To assess transitions in the secondary structure, we performed circular dichroism (CD) at the same dilution that we used for pulsed labeling. The CD measurements revealed a major transition of aS from a natively unstructured spectrum with a minimum near 200 nm to a more ordered secondary structure at 22 h and thereafter (Figure S10 in the Supporting Information). This transition coincides with the appearance of bimodal distributions for certain NAC-region located peptides observed by HDX-MS.
Conclusions
Much has been uncovered about the role of aS in neurodegeneration by combined efforts gleaned from cell biology, neuroscience, biochemistry, protein biophysics and structural biology.41 Nevertheless, additional approaches that do not disrupt the natively unstructured form, require small amounts of material, and provide both kinetic and spatially resolved information are needed. To fulfill in part this need, we implemented pulsed HDX-MS to study the self-assembly of aS in vitro and thereby provide evidence for alternate populations of aS species that report on its aggregation as a function of time. We highlight the existence of two main populations that are dynamic and change in their relative abundance during the course of the aggregation.

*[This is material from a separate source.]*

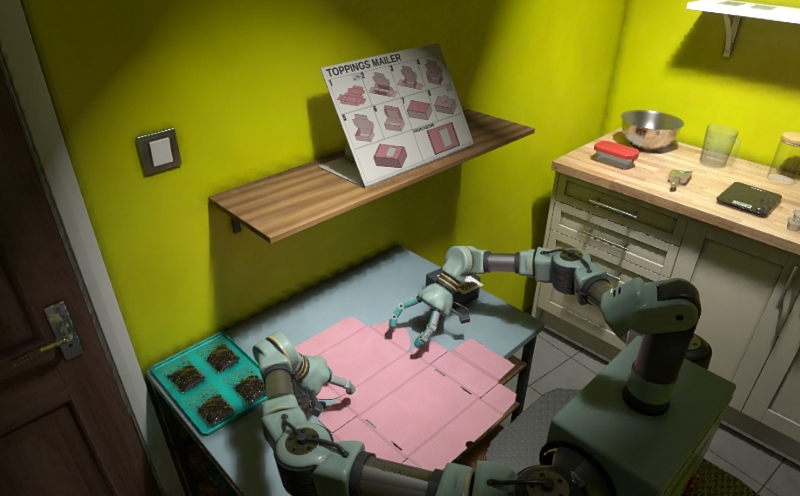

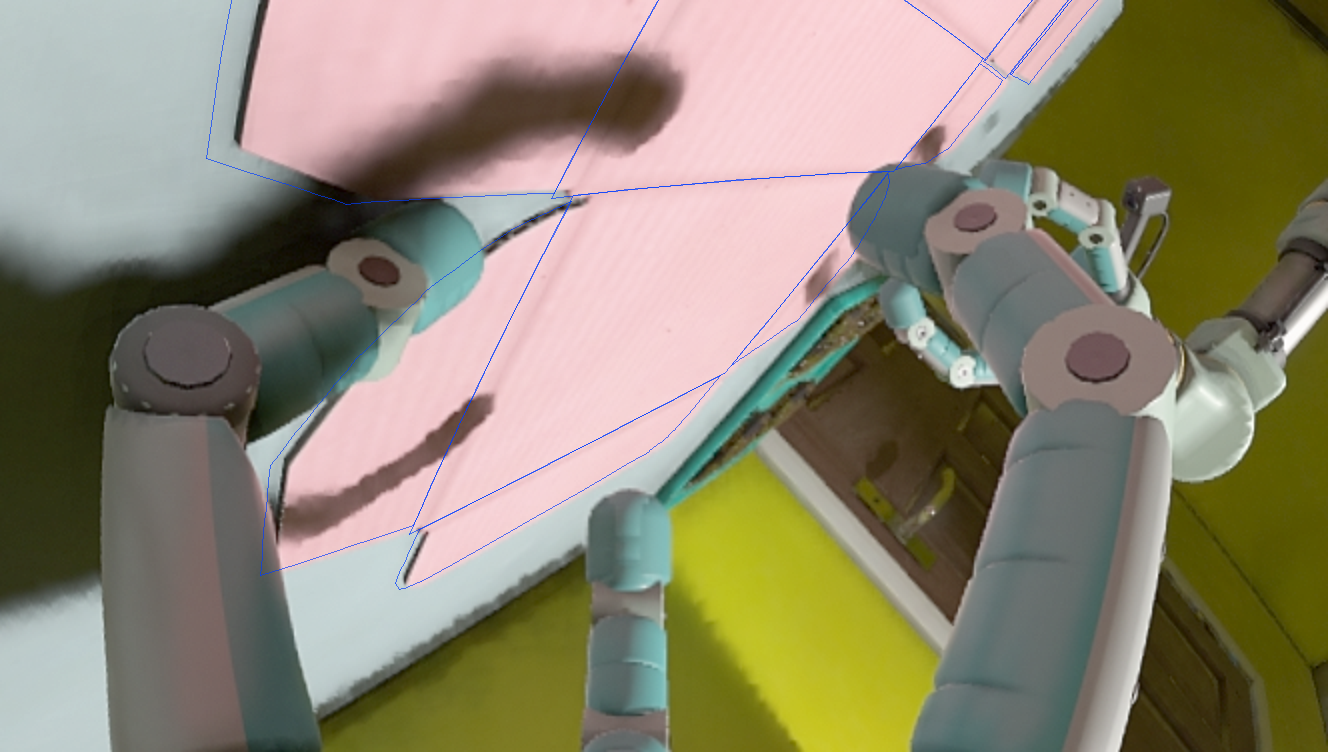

We demonstrate that the aggregation is centered in the core region of aS, whereas the N-termini’s contribution to aggregation is moderate, and the C-terminus remains solvent-accessible throughout the aggregation. We show a number of peptic peptides in the central, NAC region, and through curve analysis, we establish their respective t1/2 times.

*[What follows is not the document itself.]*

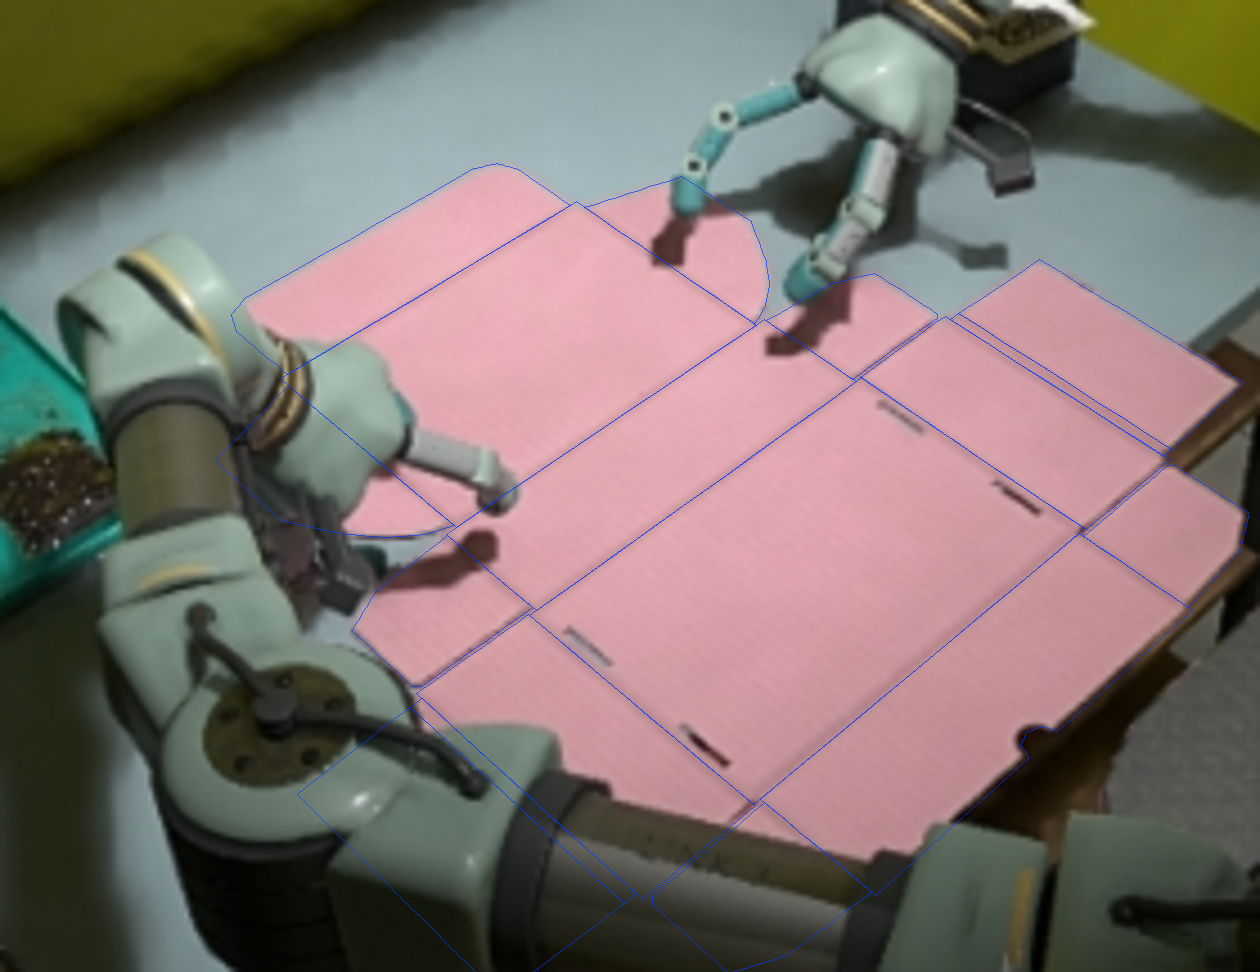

Moreover, we can classify the peptides according to their HDX-MS data into four categories (peptides that show no change, very weak protection at late time points, moderate gain in protection at mid and/or late time points, and high protection) as highlighted in Figure 5, where we overlay our peptides on a recently proposed solid-state NMR fibril structure, validated by TEM and X-ray fiber diffraction.16 It is important to note that structural polymorphism of aS fibrils has been documented before, describing at least two types of aS fibrils, straight and twisted, formed almost under identical conditions.33 This model emphasizes a characteristic aS fibril structure with parallel, in-register β-sheets arising from hydrophobic residues with diverse structural entities, encompassing a salt bridge (between E46-K80), a key glutamine ladder (residue Q79), steric zippers (e.g., V49, V77 and V82) and packing of small amino acids (A, G and S) primarily in the turn regions. Residues 55-62 are ascertained as disordered in contrast to our findings, whereas I88, A91 and F94 form the inside of the Greek key, alongside the neighboring hydrophobic residues. Heise et al.,33 relying on solid-state NMR, described two less structured turns or loop regions in between β-strands in the central core region, spanning residues 66-68 and 83-86.

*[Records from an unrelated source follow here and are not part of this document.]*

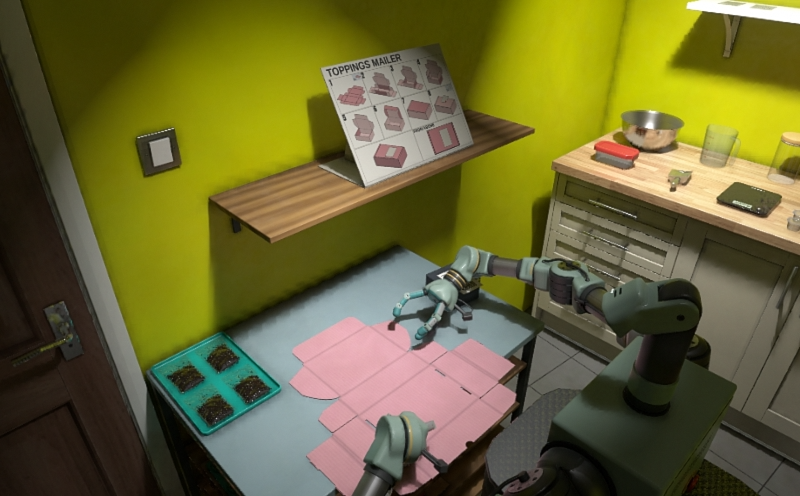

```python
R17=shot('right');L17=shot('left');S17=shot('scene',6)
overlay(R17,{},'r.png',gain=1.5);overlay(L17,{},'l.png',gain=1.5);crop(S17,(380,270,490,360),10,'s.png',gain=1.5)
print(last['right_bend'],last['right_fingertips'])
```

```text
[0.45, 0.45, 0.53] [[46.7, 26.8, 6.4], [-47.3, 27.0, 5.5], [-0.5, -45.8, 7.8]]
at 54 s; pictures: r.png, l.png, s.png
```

The exact boundaries of aS fibrils structural core are somewhat unclear; different arrangements were reported in the literature. Using quenched HDX-NMR, Vilar et al.34 placed the protected core between residues 35-96, harboring five β-strands. Moreover, solid-state NMR conducted by the same authors revealed β-sheet secondary structure between residues 30-110.34 The solid-state NMR structure considered here16 indicates a β-strand boundary starting from residue 38, which is part of our peptic peptide 5–38 (+3), and shows some evidence of multinomial distributions reflective of aggregation (Figure S11 in the Supporting Information). Nevertheless, the adjacent peptide 39–54 (+2), and those discussed above, show a much more apparent bimodality as a function of time. Unfortunately, we do not have a representative peptide spanning residues 95-96 that demarks the outside boundary of the β-sheet (arrowhead pointing beyond amino acid 94 in Figure 5), but these residues may be relevant structural determinants of our aS samples, and are not seen simply because pepsin cleavage favors other sites. Peptide 95–113 (+2) is a large peptide, in which the contribution of these two structure ordering residues can be diluted by the disordered, solvent-accessible constituents.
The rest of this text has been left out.